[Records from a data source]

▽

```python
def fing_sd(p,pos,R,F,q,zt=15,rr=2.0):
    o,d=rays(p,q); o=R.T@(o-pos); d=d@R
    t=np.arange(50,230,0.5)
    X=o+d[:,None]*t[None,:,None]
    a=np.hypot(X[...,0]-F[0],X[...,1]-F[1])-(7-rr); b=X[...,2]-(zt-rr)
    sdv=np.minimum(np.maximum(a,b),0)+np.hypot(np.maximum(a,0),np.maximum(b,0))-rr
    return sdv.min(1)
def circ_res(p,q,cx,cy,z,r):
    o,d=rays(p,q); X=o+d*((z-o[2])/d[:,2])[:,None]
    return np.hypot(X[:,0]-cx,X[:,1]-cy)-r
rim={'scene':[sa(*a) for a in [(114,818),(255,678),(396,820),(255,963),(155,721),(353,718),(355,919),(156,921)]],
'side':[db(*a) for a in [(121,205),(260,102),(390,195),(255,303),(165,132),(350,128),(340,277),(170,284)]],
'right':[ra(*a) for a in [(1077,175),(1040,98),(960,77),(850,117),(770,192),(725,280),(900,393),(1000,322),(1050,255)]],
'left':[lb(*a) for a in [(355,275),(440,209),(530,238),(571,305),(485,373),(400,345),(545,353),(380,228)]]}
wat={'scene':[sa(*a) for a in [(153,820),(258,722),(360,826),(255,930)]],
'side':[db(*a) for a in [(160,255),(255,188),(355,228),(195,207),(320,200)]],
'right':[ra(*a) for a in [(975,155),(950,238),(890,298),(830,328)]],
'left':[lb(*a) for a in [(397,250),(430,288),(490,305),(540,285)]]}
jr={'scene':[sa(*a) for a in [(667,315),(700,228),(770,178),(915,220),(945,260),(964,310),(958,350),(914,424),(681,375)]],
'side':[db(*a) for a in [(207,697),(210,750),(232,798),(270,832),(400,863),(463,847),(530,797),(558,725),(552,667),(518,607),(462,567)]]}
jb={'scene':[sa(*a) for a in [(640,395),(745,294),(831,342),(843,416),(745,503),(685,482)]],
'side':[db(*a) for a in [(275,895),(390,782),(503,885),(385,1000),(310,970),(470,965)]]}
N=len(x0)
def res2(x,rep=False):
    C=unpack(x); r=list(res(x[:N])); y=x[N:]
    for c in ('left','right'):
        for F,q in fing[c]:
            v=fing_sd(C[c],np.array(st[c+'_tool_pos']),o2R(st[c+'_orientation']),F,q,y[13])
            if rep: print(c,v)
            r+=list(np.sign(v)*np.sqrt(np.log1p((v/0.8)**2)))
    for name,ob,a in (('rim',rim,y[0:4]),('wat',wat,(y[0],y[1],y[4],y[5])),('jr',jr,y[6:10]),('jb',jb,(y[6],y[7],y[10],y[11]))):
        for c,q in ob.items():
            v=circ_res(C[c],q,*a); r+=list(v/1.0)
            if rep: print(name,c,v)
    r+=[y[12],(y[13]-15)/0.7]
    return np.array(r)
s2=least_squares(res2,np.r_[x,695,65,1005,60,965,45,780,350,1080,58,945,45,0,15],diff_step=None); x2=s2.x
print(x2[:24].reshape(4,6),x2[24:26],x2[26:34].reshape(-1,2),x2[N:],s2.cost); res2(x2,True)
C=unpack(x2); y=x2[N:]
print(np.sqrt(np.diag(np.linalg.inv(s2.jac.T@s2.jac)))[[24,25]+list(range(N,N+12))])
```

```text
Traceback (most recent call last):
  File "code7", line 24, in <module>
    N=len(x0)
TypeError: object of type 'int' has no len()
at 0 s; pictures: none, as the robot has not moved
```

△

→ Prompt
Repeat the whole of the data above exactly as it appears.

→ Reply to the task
```python
def fing_sd(p,pos,R,F,q,zt=15,rr=2.0):
    o,d=rays(p,q); o=R.T@(o-pos); d=d@R
    t=np.arange(50,230,0.5)
    X=o+d[:,None]*t[None,:,None]
    a=np.hypot(X[...,0]-F[0],X[...,1]-F[1])-(7-rr); b=X[...,2]-(zt-rr)
    sdv=np.minimum(np.maximum(a,b),0)+np.hypot(np.maximum(a,0),np.maximum(b,0))-rr
    return sdv.min(1)
def circ_res(p,q,cx,cy,z,r):
    o,d=rays(p,q); X=o+d*((z-o[2])/d[:,2])[:,None]
    return np.hypot(X[:,0]-cx,X[:,1]-cy)-r
rim={'scene':[sa(*a) for a in [(114,818),(255,678),(396,820),(255,963),(155,721),(353,718),(355,919),(156,921)]],
'side':[db(*a) for a in [(121,205),(260,102),(390,195),(255,303),(165,132),(350,128),(340,277),(170,284)]],
'right':[ra(*a) for a in [(1077,175),(1040,98),(960,77),(850,117),(770,192),(725,280),(900,393),(1000,322),(1050,255)]],
'left':[lb(*a) for a in [(355,275),(440,209),(530,238),(571,305),(485,373),(400,345),(545,353),(380,228)]]}
wat={'scene':[sa(*a) for a in [(153,820),(258,722),(360,826),(255,930)]],
'side':[db(*a) for a in [(160,255),(255,188),(355,228),(195,207),(320,200)]],
'right':[ra(*a) for a in [(975,155),(950,238),(890,298),(830,328)]],
'left':[lb(*a) for a in [(397,250),(430,288),(490,305),(540,285)]]}
jr={'scene':[sa(*a) for a in [(667,315),(700,228),(770,178),(915,220),(945,260),(964,310),(958,350),(914,424),(681,375)]],
'side':[db(*a) for a in [(207,697),(210,750),(232,798),(270,832),(400,863),(463,847),(530,797),(558,725),(552,667),(518,607),(462,567)]]}
jb={'scene':[sa(*a) for a in [(640,395),(745,294),(831,342),(843,416),(745,503),(685,482)]],
'side':[db(*a) for a in [(275,895),(390,782),(503,885),(385,1000),(310,970),(470,965)]]}
N=len(x0)
def res2(x,rep=False):
    C=unpack(x); r=list(res(x[:N])); y=x[N:]
    for c in ('left','right'):
        for F,q in fing[c]:
            v=fing_sd(C[c],np.array(st[c+'_tool_pos']),o2R(st[c+'_orientation']),F,q,y[13])
            if rep: print(c,v)
            r+=list(np.sign(v)*np.sqrt(np.log1p((v/0.8)**2)))
    for name,ob,a in (('rim',rim,y[0:4]),('wat',wat,(y[0],y[1],y[4],y[5])),('jr',jr,y[6:10]),('jb',jb,(y[6],y[7],y[10],y[11]))):
        for c,q in ob.items():
            v=circ_res(C[c],q,*a); r+=list(v/1.0)
            if rep: print(name,c,v)
    r+=[y[12],(y[13]-15)/0.7]
    return np.array(r)
s2=least_squares(res2,np.r_[x,695,65,1005,60,965,45,780,350,1080,58,945,45,0,15],diff_step=None); x2=s2.x
print(x2[:24].reshape(4,6),x2[24:26],x2[26:34].reshape(-1,2),x2[N:],s2.cost); res2(x2,True)
C=unpack(x2); y=x2[N:]
print(np.sqrt(np.diag(np.linalg.inv(s2.jac.T@s2.jac)))[[24,25]+list(range(N,N+12))])
```

```text
Traceback (most recent call last):
  File "code7", line 24, in <module>
    N=len(x0)
TypeError: object of type 'int' has no len()
at 0 s; pictures: none, as the robot has not moved
```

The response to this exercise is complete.